Mind over Motion

© Bill Frakes
Controlling motion means more than simply being able to stop motion. It involves the ability to create, imply, blur, slow, freeze or indicate movement. This workshop will deal with the techniques and the tools required to visual harness motion and make the subject of the photograph the object of the movement. More importantly, it will revolve around the thought process necessary to anticipate, pre-visualize and execute the image. All photographic genres can benefit from using motion to enhance or modify the central subject matter of the photograph, and in many occasions the motion will be the subject matter. Like light and color, motion can be the message. Learn how to control it.

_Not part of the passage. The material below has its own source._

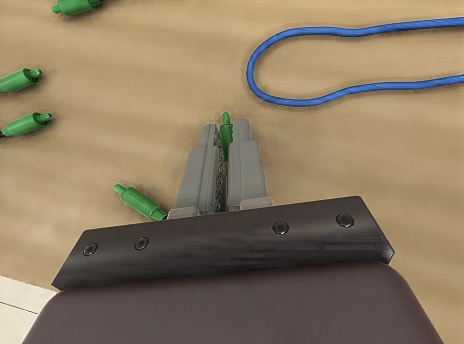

On Friday evening, Bill Frakes, a staff photographer for Sports Illustrated, will share his personal approaches and techniques to capturing motion. Participants are encouraged to bring work for review and critique. For the remainder of the weekend, students will put ideas into practice by working in the field at a location to be determined.

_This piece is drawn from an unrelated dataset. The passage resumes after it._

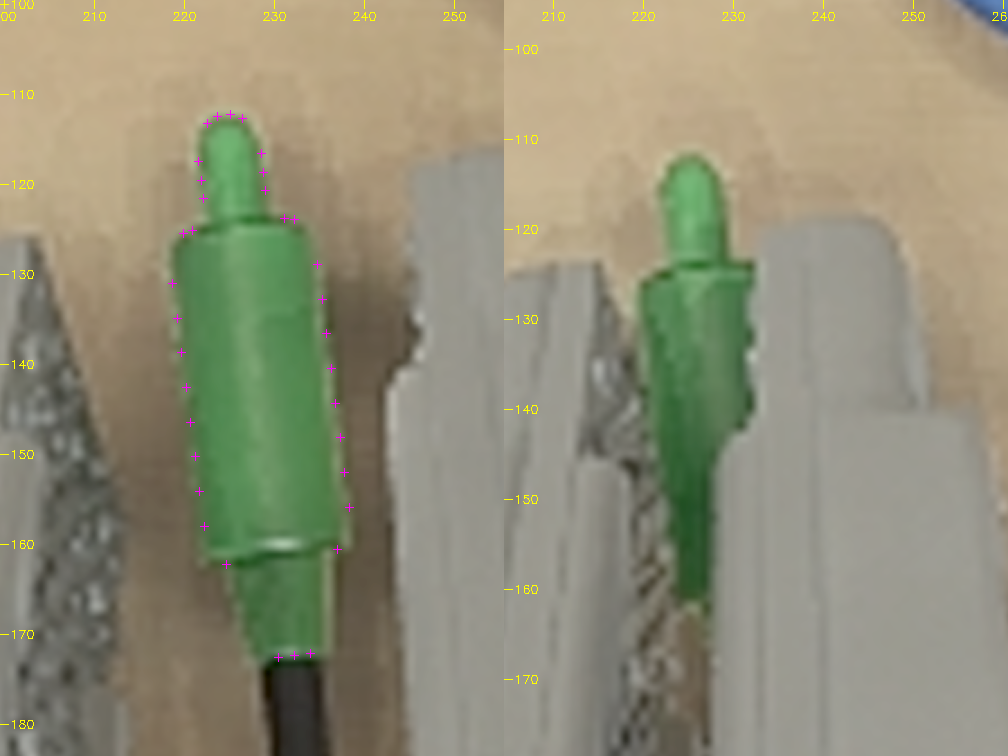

Bill Frakes (www.billfrakes.com) is a Sports Illustrated staff photographer based in Florida. He has worked in more than 100 countries for a wide variety of editorial and advertising clients. His advertising clients include Apple, Nike, Coca-Cola, Champion, Gitzo, Elinchrome, Isleworth, Stryker, IBM, Nikon, Kodak, and Reebok. Editorially his work has appeared in virtually every major general interest publication in the world. He has received hundreds of national and international awards for his work, including the coveted “Newspaper Photographer of the Year” award in the prestigious Pictures of the Year competition and the “Gold Medal” by World Press Photo. He was a member of the Miami Herald staff that won the Pulitzer Prize for their coverage of Hurricane Andrew. He has also been honored by the Robert F. Kennedy Journalism Awards for reporting on the disadvantaged and by the Overseas Press club for distinguished foreign reporting. Bill is married to broadcaster Paige Kelton and they have a seven year-old daughter, Havana.